What No One Told You About Sex After 40
I want to have an honest conversation with you. One that most doctors have never initiated, most medical schools never prioritized, and most women have been quietly waiting their entire lives to have.
It's about your sexual health. And it deserves to be talked about with the same seriousness, the same evidence, and the same urgency as your heart health, your bone density, and your hormones.
Because here's the truth: your sexual health is your health.
Your sexual health is your health.
The Silence Has a History
For decades, women have walked into their doctors' offices and described real, disruptive symptoms — pain during sex, loss of desire, inability to reach orgasm, vaginal dryness that makes intimacy feel impossible — and been met with a shrug. Or a referral to therapy. Or worse, the quiet implication that this was simply what getting older looked like for women, and that acceptance was the only prescription available.
That was never acceptable. And it was never the whole story.

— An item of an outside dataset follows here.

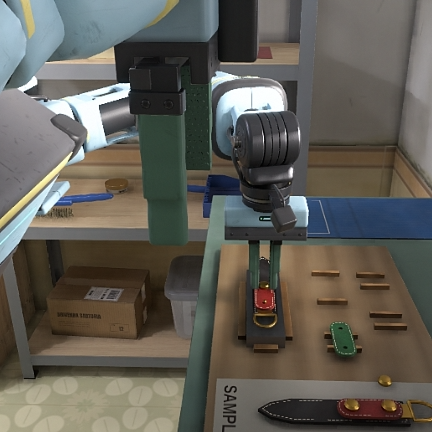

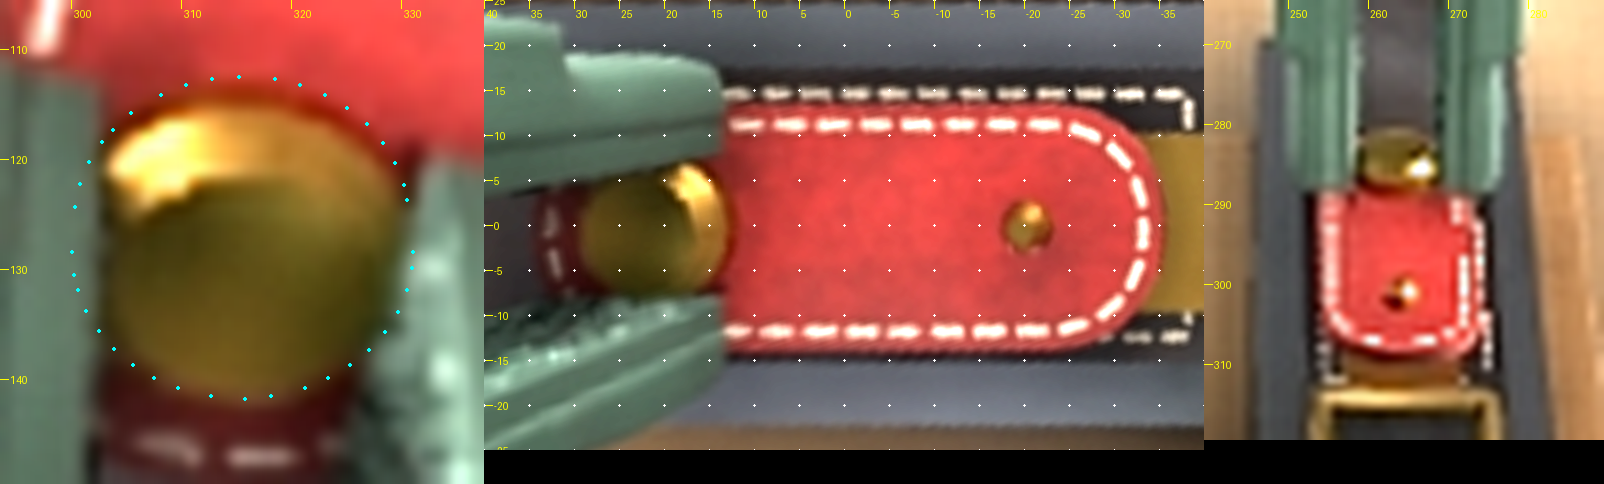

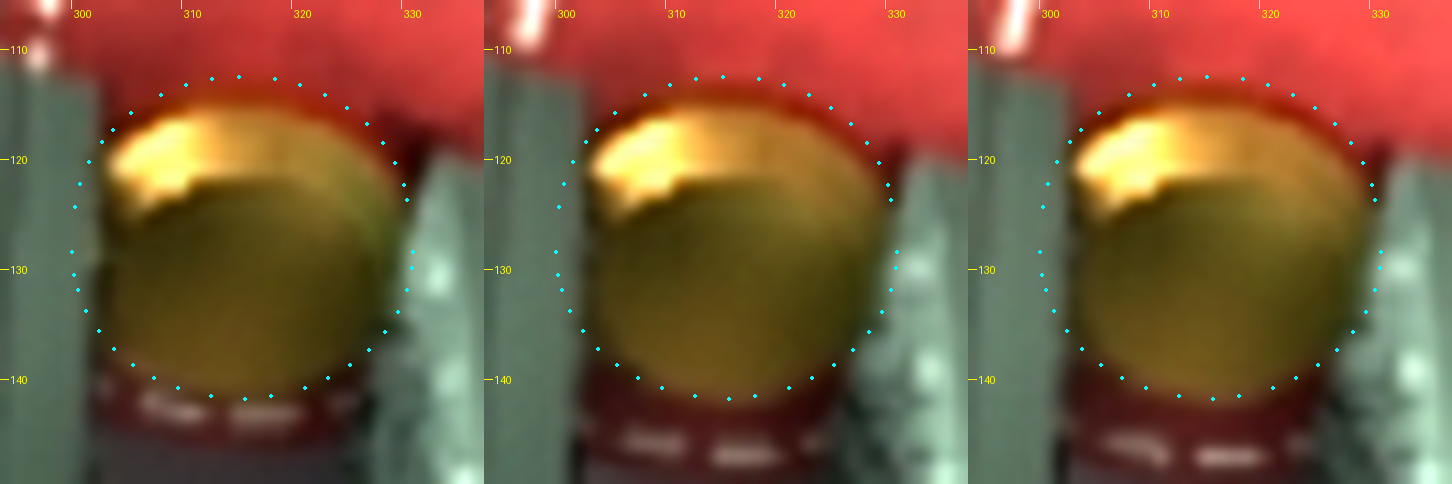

Here's what most women don't know: the majority of clinicians — including OB-GYNs — received little to no formal training in sexual medicine. Not because the need wasn't there, but because for a very long time, female sexual health simply wasn't treated as a clinical priority. It wasn't in the curriculum. In many programs, it still isn't.
So when you were dismissed, redirected, or told everything "looked normal," that wasn't a reflection of your body failing you. It was a reflection of a system that failed to prepare your doctor to help you.
That distinction matters enormously. Because the problem was never you.
The System Wasn't Built With You in Mind
Let's talk about something that should make every woman pause.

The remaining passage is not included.